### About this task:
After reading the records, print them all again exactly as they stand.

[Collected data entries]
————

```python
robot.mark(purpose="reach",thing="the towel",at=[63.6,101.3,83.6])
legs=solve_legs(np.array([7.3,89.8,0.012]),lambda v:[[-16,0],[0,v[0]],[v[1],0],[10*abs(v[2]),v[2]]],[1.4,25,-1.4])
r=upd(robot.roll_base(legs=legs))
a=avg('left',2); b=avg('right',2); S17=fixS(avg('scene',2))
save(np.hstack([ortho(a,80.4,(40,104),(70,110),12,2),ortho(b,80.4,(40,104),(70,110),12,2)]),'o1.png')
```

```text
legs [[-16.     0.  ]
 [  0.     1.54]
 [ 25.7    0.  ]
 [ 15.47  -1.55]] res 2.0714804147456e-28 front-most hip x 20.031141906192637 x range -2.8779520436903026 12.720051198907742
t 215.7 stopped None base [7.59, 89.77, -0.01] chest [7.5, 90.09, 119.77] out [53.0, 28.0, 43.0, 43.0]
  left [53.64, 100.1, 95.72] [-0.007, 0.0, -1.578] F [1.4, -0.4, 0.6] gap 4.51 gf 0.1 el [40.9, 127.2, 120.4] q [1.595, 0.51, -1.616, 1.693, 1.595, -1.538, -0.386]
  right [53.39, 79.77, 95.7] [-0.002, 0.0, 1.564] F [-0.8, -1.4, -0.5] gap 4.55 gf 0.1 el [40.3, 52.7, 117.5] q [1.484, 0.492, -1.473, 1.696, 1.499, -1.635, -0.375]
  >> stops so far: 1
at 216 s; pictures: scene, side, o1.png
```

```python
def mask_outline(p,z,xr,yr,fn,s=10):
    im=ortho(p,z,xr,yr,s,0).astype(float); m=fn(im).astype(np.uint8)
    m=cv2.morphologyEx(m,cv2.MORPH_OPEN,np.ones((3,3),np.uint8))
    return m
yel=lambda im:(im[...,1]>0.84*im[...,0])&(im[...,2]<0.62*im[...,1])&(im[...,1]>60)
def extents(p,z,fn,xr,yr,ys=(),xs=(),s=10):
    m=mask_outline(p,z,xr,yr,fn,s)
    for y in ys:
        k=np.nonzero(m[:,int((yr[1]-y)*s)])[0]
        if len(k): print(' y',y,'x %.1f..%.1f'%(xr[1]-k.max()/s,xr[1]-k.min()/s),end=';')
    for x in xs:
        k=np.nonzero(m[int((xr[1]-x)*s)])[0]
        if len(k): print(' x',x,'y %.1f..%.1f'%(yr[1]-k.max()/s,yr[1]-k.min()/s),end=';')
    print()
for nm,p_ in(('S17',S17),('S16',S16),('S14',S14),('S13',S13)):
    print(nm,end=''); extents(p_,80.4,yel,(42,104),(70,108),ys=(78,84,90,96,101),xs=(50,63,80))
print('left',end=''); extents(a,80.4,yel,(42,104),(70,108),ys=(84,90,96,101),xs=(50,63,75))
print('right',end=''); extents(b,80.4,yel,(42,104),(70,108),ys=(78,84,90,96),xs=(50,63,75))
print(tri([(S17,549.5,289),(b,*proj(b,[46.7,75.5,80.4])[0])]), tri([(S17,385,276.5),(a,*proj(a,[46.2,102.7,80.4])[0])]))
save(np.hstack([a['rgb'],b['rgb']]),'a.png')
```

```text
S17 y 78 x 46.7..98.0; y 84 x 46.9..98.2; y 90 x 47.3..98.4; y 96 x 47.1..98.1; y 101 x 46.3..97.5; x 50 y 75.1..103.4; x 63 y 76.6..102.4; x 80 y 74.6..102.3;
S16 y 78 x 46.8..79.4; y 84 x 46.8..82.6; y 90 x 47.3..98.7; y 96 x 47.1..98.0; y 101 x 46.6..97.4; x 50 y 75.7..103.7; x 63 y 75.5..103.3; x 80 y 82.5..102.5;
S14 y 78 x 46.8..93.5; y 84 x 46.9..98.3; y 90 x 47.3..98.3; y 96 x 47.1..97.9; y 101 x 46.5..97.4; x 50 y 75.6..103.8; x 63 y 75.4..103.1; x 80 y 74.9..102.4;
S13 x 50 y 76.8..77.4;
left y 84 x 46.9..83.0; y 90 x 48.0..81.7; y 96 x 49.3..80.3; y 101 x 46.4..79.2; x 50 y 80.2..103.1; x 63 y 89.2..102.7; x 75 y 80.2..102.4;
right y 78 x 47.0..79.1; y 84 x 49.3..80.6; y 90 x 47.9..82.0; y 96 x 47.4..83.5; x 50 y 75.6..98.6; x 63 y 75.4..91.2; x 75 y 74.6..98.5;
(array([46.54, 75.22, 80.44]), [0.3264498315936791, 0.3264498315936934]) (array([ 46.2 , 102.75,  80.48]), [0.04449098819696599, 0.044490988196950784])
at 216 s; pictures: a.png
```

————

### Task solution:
```python
robot.mark(purpose="reach",thing="the towel",at=[63.6,101.3,83.6])
legs=solve_legs(np.array([7.3,89.8,0.012]),lambda v:[[-16,0],[0,v[0]],[v[1],0],[10*abs(v[2]),v[2]]],[1.4,25,-1.4])
r=upd(robot.roll_base(legs=legs))
a=avg('left',2); b=avg('right',2); S17=fixS(avg('scene',2))
save(np.hstack([ortho(a,80.4,(40,104),(70,110),12,2),ortho(b,80.4,(40,104),(70,110),12,2)]),'o1.png')
```

```text
legs [[-16.     0.  ]
 [  0.     1.54]
 [ 25.7    0.  ]
 [ 15.47  -1.55]] res 2.0714804147456e-28 front-most hip x 20.031141906192637 x range -2.8779520436903026 12.720051198907742
t 215.7 stopped None base [7.59, 89.77, -0.01] chest [7.5, 90.09, 119.77] out [53.0, 28.0, 43.0, 43.0]
  left [53.64, 100.1, 95.72] [-0.007, 0.0, -1.578] F [1.4, -0.4, 0.6] gap 4.51 gf 0.1 el [40.9, 127.2, 120.4] q [1.595, 0.51, -1.616, 1.693, 1.595, -1.538, -0.386]
  right [53.39, 79.77, 95.7] [-0.002, 0.0, 1.564] F [-0.8, -1.4, -0.5] gap 4.55 gf 0.1 el [40.3, 52.7, 117.5] q [1.484, 0.492, -1.473, 1.696, 1.499, -1.635, -0.375]
  >> stops so far: 1
at 216 s; pictures: scene, side, o1.png
```

```python
def mask_outline(p,z,xr,yr,fn,s=10):
    im=ortho(p,z,xr,yr,s,0).astype(float); m=fn(im).astype(np.uint8)
    m=cv2.morphologyEx(m,cv2.MORPH_OPEN,np.ones((3,3),np.uint8))
    return m
yel=lambda im:(im[...,1]>0.84*im[...,0])&(im[...,2]<0.62*im[...,1])&(im[...,1]>60)
def extents(p,z,fn,xr,yr,ys=(),xs=(),s=10):
    m=mask_outline(p,z,xr,yr,fn,s)
    for y in ys:
        k=np.nonzero(m[:,int((yr[1]-y)*s)])[0]
        if len(k): print(' y',y,'x %.1f..%.1f'%(xr[1]-k.max()/s,xr[1]-k.min()/s),end=';')
    for x in xs:
        k=np.nonzero(m[int((xr[1]-x)*s)])[0]
        if len(k): print(' x',x,'y %.1f..%.1f'%(yr[1]-k.max()/s,yr[1]-k.min()/s),end=';')
    print()
for nm,p_ in(('S17',S17),('S16',S16),('S14',S14),('S13',S13)):
    print(nm,end=''); extents(p_,80.4,yel,(42,104),(70,108),ys=(78,84,90,96,101),xs=(50,63,80))
print('left',end=''); extents(a,80.4,yel,(42,104),(70,108),ys=(84,90,96,101),xs=(50,63,75))
print('right',end=''); extents(b,80.4,yel,(42,104),(70,108),ys=(78,84,90,96),xs=(50,63,75))
print(tri([(S17,549.5,289),(b,*proj(b,[46.7,75.5,80.4])[0])]), tri([(S17,385,276.5),(a,*proj(a,[46.2,102.7,80.4])[0])]))
save(np.hstack([a['rgb'],b['rgb']]),'a.png')
```

```text
S17 y 78 x 46.7..98.0; y 84 x 46.9..98.2; y 90 x 47.3..98.4; y 96 x 47.1..98.1; y 101 x 46.3..97.5; x 50 y 75.1..103.4; x 63 y 76.6..102.4; x 80 y 74.6..102.3;
S16 y 78 x 46.8..79.4; y 84 x 46.8..82.6; y 90 x 47.3..98.7; y 96 x 47.1..98.0; y 101 x 46.6..97.4; x 50 y 75.7..103.7; x 63 y 75.5..103.3; x 80 y 82.5..102.5;
S14 y 78 x 46.8..93.5; y 84 x 46.9..98.3; y 90 x 47.3..98.3; y 96 x 47.1..97.9; y 101 x 46.5..97.4; x 50 y 75.6..103.8; x 63 y 75.4..103.1; x 80 y 74.9..102.4;
S13 x 50 y 76.8..77.4;
left y 84 x 46.9..83.0; y 90 x 48.0..81.7; y 96 x 49.3..80.3; y 101 x 46.4..79.2; x 50 y 80.2..103.1; x 63 y 89.2..102.7; x 75 y 80.2..102.4;
right y 78 x 47.0..79.1; y 84 x 49.3..80.6; y 90 x 47.9..82.0; y 96 x 47.4..83.5; x 50 y 75.6..98.6; x 63 y 75.4..91.2; x 75 y 74.6..98.5;
(array([46.54, 75.22, 80.44]), [0.3264498315936791, 0.3264498315936934]) (array([ 46.2 , 102.75,  80.48]), [0.04449098819696599, 0.044490988196950784])
at 216 s; pictures: a.png
```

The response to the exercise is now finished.